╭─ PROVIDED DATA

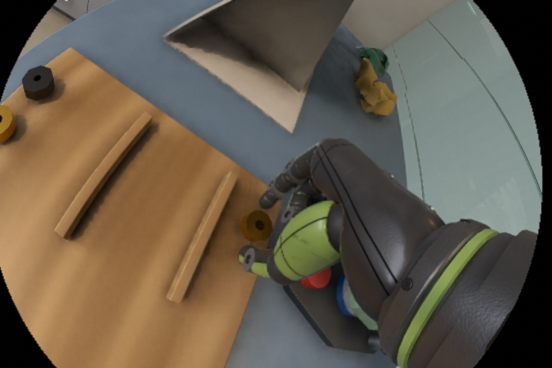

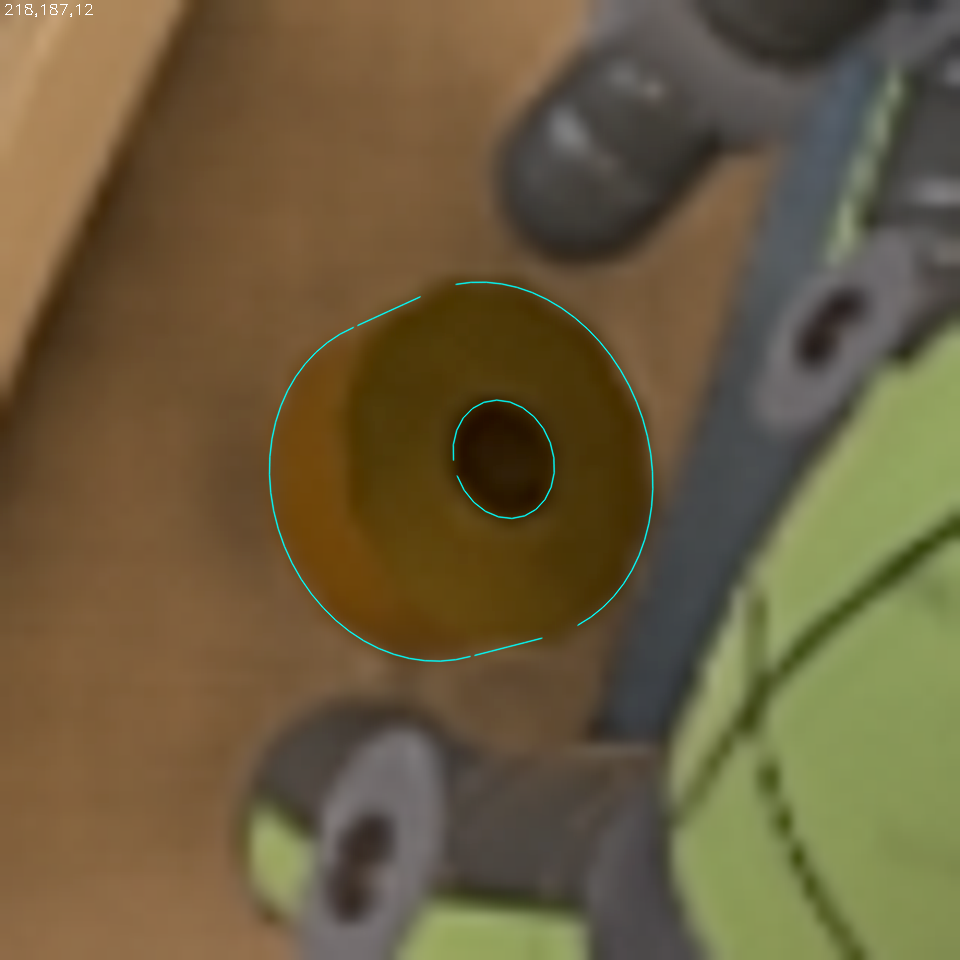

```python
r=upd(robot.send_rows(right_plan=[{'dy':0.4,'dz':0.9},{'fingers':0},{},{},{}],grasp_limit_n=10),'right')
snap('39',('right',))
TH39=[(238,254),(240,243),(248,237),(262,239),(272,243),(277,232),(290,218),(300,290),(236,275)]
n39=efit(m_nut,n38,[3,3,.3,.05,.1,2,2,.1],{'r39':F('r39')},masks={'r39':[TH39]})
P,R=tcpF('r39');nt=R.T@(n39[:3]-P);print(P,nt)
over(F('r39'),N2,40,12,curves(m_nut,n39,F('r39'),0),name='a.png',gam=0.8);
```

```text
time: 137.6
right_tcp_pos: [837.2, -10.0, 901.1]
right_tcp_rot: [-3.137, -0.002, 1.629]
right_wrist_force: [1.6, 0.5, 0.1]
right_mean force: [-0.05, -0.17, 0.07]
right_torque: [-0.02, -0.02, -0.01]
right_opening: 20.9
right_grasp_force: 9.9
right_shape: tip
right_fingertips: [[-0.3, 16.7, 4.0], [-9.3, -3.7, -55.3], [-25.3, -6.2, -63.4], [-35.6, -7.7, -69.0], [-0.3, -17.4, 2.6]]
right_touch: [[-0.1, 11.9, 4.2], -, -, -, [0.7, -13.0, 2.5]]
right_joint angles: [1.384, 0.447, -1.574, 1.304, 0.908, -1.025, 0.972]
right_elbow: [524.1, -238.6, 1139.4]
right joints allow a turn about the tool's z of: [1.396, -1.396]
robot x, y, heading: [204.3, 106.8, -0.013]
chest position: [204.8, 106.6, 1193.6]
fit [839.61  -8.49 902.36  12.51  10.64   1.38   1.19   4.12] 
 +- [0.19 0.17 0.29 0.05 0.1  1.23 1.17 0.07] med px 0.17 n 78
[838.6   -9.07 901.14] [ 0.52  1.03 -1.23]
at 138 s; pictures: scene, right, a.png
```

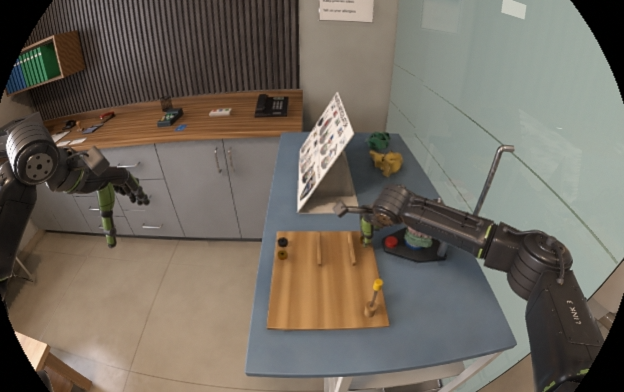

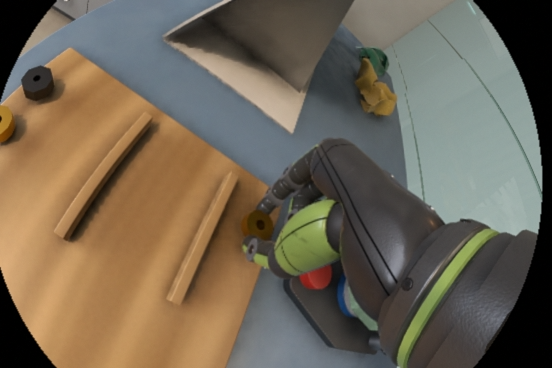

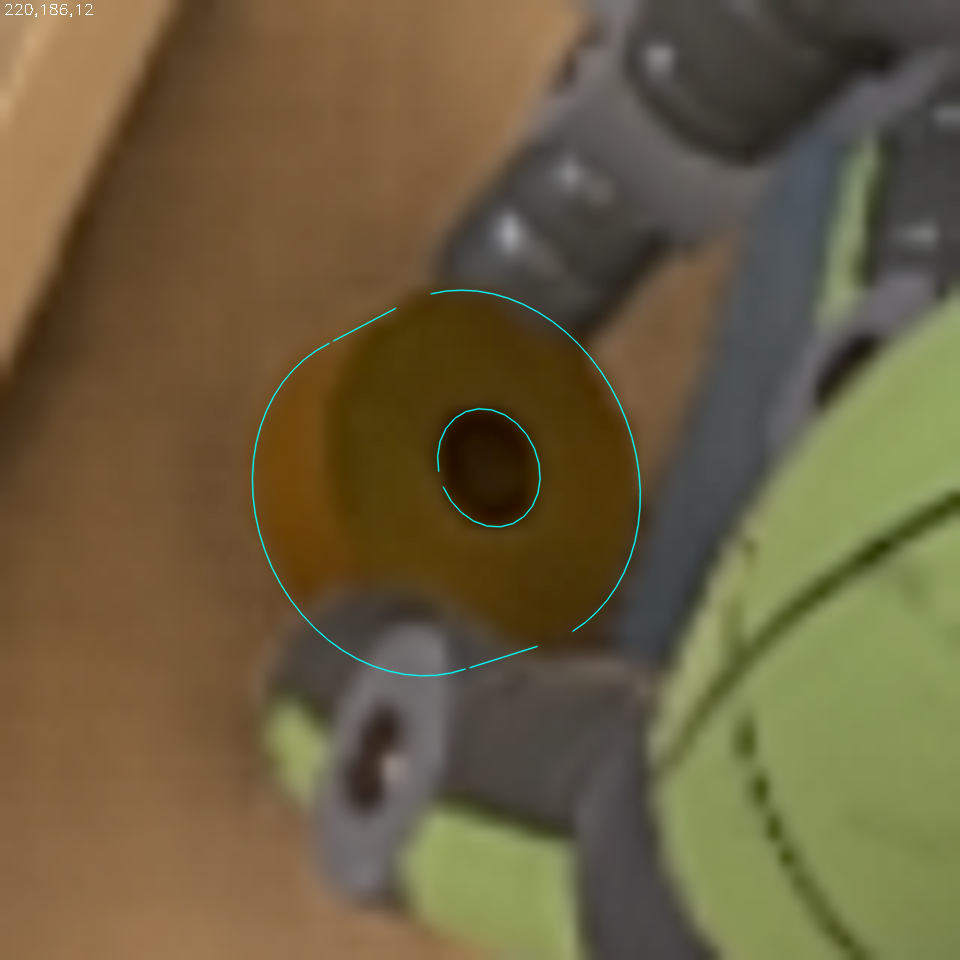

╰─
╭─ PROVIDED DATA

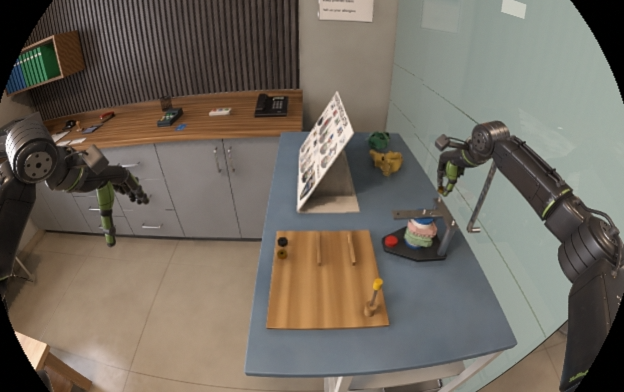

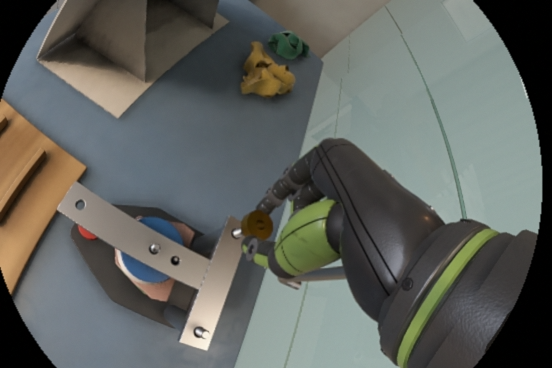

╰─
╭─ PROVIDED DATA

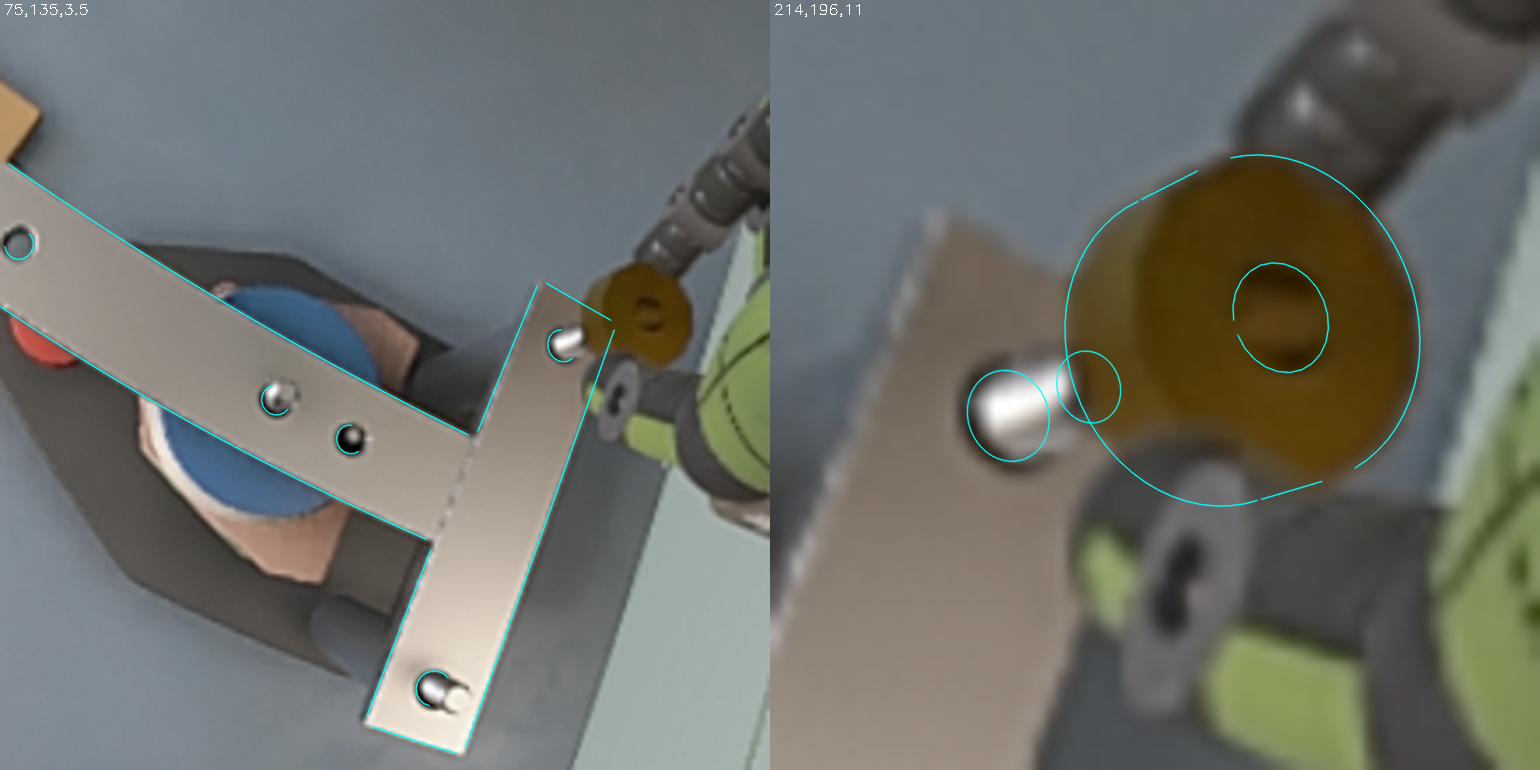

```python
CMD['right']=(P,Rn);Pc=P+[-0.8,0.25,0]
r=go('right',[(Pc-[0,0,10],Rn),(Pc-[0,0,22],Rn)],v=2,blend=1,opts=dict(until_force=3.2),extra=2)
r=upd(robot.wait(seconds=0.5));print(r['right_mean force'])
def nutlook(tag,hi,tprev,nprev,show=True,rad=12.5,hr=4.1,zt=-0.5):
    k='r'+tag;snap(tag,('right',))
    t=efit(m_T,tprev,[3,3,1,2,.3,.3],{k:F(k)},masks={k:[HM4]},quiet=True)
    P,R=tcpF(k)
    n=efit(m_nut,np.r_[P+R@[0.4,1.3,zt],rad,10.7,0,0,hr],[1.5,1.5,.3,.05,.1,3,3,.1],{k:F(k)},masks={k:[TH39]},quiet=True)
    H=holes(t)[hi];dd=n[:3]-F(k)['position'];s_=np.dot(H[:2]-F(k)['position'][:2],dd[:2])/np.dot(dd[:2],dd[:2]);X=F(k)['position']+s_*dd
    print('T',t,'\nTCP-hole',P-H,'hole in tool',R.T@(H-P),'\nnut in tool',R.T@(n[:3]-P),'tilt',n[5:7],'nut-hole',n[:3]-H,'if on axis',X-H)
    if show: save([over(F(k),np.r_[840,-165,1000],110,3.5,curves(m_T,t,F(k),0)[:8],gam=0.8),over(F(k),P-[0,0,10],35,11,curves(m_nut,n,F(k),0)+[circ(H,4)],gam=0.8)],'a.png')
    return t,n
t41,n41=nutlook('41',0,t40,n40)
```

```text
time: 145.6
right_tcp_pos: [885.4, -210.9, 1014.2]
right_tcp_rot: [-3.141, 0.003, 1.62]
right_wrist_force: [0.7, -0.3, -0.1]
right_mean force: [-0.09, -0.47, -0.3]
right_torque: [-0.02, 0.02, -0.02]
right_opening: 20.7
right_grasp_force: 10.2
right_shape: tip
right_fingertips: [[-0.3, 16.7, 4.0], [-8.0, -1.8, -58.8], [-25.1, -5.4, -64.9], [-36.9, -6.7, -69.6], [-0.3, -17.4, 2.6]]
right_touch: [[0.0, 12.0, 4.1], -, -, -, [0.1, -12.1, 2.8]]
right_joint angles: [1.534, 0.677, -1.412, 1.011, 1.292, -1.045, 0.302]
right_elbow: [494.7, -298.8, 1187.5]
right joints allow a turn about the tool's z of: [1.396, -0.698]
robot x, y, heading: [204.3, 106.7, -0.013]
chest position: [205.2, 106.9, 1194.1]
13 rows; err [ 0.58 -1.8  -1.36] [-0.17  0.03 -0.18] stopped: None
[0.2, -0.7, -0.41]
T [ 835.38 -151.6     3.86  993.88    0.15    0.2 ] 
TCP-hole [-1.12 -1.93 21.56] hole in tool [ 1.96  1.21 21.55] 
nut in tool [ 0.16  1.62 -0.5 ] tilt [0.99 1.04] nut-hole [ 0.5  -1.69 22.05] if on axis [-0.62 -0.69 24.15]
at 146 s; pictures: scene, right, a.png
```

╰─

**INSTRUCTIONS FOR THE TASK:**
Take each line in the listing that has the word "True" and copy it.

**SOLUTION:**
def nutlook(tag,hi,tprev,nprev,show=True,rad=12.5,hr=4.1,zt=-0.5):
    t=efit(m_T,tprev,[3,3,1,2,.3,.3],{k:F(k)},masks={k:[HM4]},quiet=True)
    n=efit(m_nut,np.r_[P+R@[0.4,1.3,zt],rad,10.7,0,0,hr],[1.5,1.5,.3,.05,.1,3,3,.1],{k:F(k)},masks={k:[TH39]},quiet=True)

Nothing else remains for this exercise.